Stella, May I know how to make potatoes super?

9:30 AM Stella May 0 Comments

Of course you may. For today's Tutorial Tuesday, I would like to share my experiences with making an accordion potato. (or a hasselback potato). Me and Mister were feeling particularly fancy one night and opted to make some steak and potatoes. Well they turned out pretty tasty, but we had way too much potato compared to the steak. I added some other accouterments with the mushrooms and carrots, but we just needed more steak for the dish. Accordion potatoes are supposed to be the best of mashed potatoes and baked potatoes. It combines the crispy skin of the baked potato with the creaminess of mashed potatoes. 
 Starting with two russet potatoes and a baking dish to fit them in. Normally this wouldn't be a problem, but since I decided to use gigantic potatoes I have here our 9x9 inch baking dish.
 After the potatoes have been scrubbed clean, starting making thin slices along the potato. Try to keep the slices at equal distances from each other. That way they will cook evenly.
 If you aren't as confident with your slicing skills, I would suggest placing the potato between two chopsticks or wooden spoons. I should have done that as I almost made it through the giant potato without slicing it all the way down.
 After you've finished your slicing, you'll notice that the slices kind of seal back together. In the recipes I researched, the directions just slathered on some butter/oil periodically throughout the baking process and it will coat the inside of the potato. That way the butter is able in enter into the slices and crisp them up.
 I had a different plan. In case you haven't noticed, me and Mister are big fans of garlic. So I thought, why not place garlic slices between the potato? That way the garlic acts like a spacer and flavors the potato.
 It will take about an hour for the potato to cook, and by that time, the garlic will also be roasted and sweet tasting!
 I used a mandolin to carefully slice the garlic and then I alternated putting the garlic into each slice of the potato. Next just oil/butter, salt and pepper the potato and stick it in the oven!
Look how nicely the potato fanned out! The orange you see is some carrot sticks I added in. The carrot also held up the end piece that I sliced through.
This is a long bake time, so it's nice to make ahead of time. There is also another method that I've read but I haven't tried. You parboil the potatoes first then bake them. (Basically you boil the potatoes for 10-15 minutes and then slice them, slather them and then bake them.) That way your bake time is cut by at least half.

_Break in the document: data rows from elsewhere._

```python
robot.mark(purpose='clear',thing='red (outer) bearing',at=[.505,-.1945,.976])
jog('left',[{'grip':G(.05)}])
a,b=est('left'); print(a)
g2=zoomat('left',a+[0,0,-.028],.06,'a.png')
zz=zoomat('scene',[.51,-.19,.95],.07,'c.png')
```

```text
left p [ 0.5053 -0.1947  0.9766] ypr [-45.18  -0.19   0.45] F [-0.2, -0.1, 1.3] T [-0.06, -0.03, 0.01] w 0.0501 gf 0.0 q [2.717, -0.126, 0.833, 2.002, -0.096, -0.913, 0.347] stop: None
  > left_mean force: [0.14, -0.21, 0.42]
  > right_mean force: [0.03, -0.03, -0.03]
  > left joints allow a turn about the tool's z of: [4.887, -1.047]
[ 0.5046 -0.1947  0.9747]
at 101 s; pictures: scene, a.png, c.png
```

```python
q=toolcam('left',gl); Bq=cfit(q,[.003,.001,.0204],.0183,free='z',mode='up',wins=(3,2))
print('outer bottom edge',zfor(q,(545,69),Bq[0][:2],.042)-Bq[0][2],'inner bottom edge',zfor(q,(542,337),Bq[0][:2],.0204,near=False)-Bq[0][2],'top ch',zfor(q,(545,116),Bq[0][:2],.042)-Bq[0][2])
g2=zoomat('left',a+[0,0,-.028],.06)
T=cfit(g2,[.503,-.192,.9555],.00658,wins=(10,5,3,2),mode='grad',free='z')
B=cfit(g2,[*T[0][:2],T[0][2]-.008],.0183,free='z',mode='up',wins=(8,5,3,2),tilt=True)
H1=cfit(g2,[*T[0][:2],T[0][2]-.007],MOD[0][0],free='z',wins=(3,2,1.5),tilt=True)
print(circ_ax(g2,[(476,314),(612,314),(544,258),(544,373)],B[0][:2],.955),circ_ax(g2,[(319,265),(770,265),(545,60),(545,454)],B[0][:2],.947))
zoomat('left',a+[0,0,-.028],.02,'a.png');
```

I didn't want to deal with another pot to wash and dealing with hot potatoes did not sound like fun. I think my first time making these potatoes turned out pretty successful! (it was also pretty tasty too!) I hope you enjoy this method and I am thinking about starting a how to make it fancy series. Let me know what you think!

Accordion Potato Recipe
You'll need:
russet potatoes, scrubbed clean
garlic, thinly sliced (mandolin)
salt and pepper
melted butter or oil
Directions (more of a method): Preheat oven to 450°F.  Thinly slice the potatoes almost all the way through. (Place the potato between chopsticks or wooden spoons to prevent you from slicing all the way down.) Stick garlic slices between the slices. Slather the potato with the butter or oil. (Make sure to get inbetween the slices.) Season liberally with salt and pepper. Put the potatoes in a baking dish and bake for 55-60 minutes, or until the edges are crisp and the center is crisp. (Remember to brush the butter that's drained into the baking pan periodically to ensure those crispy edges!)
*in the first picture I have cheese because I just can't resist a cheesy potato! Sprinkle on the cheese at the last 5 minutes of baking.